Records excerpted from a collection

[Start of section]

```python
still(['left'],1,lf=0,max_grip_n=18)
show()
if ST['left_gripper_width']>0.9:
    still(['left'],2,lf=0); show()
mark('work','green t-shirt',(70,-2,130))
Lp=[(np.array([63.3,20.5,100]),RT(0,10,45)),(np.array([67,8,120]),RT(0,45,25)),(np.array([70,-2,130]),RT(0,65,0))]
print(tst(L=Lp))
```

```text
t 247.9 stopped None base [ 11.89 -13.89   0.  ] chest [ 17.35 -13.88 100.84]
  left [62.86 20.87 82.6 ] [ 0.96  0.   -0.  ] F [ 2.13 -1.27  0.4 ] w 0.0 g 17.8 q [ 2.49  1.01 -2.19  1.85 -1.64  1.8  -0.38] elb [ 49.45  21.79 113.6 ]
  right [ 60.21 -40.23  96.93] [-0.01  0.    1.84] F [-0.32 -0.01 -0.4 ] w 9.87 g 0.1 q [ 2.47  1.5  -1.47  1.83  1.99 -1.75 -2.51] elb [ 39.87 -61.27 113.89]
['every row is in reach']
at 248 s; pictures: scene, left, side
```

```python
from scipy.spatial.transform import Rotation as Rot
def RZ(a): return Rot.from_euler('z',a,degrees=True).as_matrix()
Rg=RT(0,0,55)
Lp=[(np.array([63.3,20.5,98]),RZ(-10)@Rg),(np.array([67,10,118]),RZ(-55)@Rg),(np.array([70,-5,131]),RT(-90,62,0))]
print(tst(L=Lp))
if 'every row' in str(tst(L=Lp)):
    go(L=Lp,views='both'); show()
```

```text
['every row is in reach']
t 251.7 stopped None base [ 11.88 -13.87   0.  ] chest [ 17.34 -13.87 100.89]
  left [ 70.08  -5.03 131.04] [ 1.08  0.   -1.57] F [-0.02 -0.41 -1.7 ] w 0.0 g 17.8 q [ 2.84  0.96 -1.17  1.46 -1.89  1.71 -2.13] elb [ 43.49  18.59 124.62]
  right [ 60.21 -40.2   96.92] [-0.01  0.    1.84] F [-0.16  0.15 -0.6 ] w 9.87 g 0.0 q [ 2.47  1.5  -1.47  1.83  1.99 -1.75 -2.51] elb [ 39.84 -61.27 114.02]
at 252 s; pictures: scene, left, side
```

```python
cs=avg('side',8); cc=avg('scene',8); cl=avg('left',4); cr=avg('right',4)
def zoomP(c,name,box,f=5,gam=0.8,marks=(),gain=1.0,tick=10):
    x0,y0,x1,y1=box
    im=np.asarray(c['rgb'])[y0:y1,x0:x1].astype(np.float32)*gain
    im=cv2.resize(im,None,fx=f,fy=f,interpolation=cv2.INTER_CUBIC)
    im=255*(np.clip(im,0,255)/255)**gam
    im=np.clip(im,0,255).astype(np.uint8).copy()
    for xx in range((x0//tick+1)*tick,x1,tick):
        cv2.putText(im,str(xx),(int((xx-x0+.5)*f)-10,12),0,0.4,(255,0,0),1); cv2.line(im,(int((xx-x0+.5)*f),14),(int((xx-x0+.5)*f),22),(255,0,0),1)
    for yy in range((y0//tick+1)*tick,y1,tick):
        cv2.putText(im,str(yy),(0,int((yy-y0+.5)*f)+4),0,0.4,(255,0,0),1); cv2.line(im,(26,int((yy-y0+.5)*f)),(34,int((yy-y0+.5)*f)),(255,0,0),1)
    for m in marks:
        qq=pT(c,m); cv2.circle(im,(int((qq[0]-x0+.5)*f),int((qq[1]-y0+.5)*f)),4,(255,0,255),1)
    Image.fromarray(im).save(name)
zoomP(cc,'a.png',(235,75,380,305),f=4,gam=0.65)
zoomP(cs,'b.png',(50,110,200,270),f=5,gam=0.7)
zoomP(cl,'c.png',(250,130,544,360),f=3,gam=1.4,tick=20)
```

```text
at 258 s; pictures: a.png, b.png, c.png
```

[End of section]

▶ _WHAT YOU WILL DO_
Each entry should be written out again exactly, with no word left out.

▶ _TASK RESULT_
```python
still(['left'],1,lf=0,max_grip_n=18)
show()
if ST['left_gripper_width']>0.9:
    still(['left'],2,lf=0); show()
mark('work','green t-shirt',(70,-2,130))
Lp=[(np.array([63.3,20.5,100]),RT(0,10,45)),(np.array([67,8,120]),RT(0,45,25)),(np.array([70,-2,130]),RT(0,65,0))]
print(tst(L=Lp))
```

```text
t 247.9 stopped None base [ 11.89 -13.89   0.  ] chest [ 17.35 -13.88 100.84]
  left [62.86 20.87 82.6 ] [ 0.96  0.   -0.  ] F [ 2.13 -1.27  0.4 ] w 0.0 g 17.8 q [ 2.49  1.01 -2.19  1.85 -1.64  1.8  -0.38] elb [ 49.45  21.79 113.6 ]
  right [ 60.21 -40.23  96.93] [-0.01  0.    1.84] F [-0.32 -0.01 -0.4 ] w 9.87 g 0.1 q [ 2.47  1.5  -1.47  1.83  1.99 -1.75 -2.51] elb [ 39.87 -61.27 113.89]
['every row is in reach']
at 248 s; pictures: scene, left, side
```

```python
from scipy.spatial.transform import Rotation as Rot
def RZ(a): return Rot.from_euler('z',a,degrees=True).as_matrix()
Rg=RT(0,0,55)
Lp=[(np.array([63.3,20.5,98]),RZ(-10)@Rg),(np.array([67,10,118]),RZ(-55)@Rg),(np.array([70,-5,131]),RT(-90,62,0))]
print(tst(L=Lp))
if 'every row' in str(tst(L=Lp)):
    go(L=Lp,views='both'); show()
```

```text
['every row is in reach']
t 251.7 stopped None base [ 11.88 -13.87   0.  ] chest [ 17.34 -13.87 100.89]
  left [ 70.08  -5.03 131.04] [ 1.08  0.   -1.57] F [-0.02 -0.41 -1.7 ] w 0.0 g 17.8 q [ 2.84  0.96 -1.17  1.46 -1.89  1.71 -2.13] elb [ 43.49  18.59 124.62]
  right [ 60.21 -40.2   96.92] [-0.01  0.    1.84] F [-0.16  0.15 -0.6 ] w 9.87 g 0.0 q [ 2.47  1.5  -1.47  1.83  1.99 -1.75 -2.51] elb [ 39.84 -61.27 114.02]
at 252 s; pictures: scene, left, side
```

```python
cs=avg('side',8); cc=avg('scene',8); cl=avg('left',4); cr=avg('right',4)
def zoomP(c,name,box,f=5,gam=0.8,marks=(),gain=1.0,tick=10):
    x0,y0,x1,y1=box
    im=np.asarray(c['rgb'])[y0:y1,x0:x1].astype(np.float32)*gain
    im=cv2.resize(im,None,fx=f,fy=f,interpolation=cv2.INTER_CUBIC)
    im=255*(np.clip(im,0,255)/255)**gam
    im=np.clip(im,0,255).astype(np.uint8).copy()
    for xx in range((x0//tick+1)*tick,x1,tick):
        cv2.putText(im,str(xx),(int((xx-x0+.5)*f)-10,12),0,0.4,(255,0,0),1); cv2.line(im,(int((xx-x0+.5)*f),14),(int((xx-x0+.5)*f),22),(255,0,0),1)
    for yy in range((y0//tick+1)*tick,y1,tick):
        cv2.putText(im,str(yy),(0,int((yy-y0+.5)*f)+4),0,0.4,(255,0,0),1); cv2.line(im,(26,int((yy-y0+.5)*f)),(34,int((yy-y0+.5)*f)),(255,0,0),1)
    for m in marks:
        qq=pT(c,m); cv2.circle(im,(int((qq[0]-x0+.5)*f),int((qq[1]-y0+.5)*f)),4,(255,0,255),1)
    Image.fromarray(im).save(name)
zoomP(cc,'a.png',(235,75,380,305),f=4,gam=0.65)
zoomP(cs,'b.png',(50,110,200,270),f=5,gam=0.7)
zoomP(cl,'c.png',(250,130,544,360),f=3,gam=1.4,tick=20)
```

```text
at 258 s; pictures: a.png, b.png, c.png
```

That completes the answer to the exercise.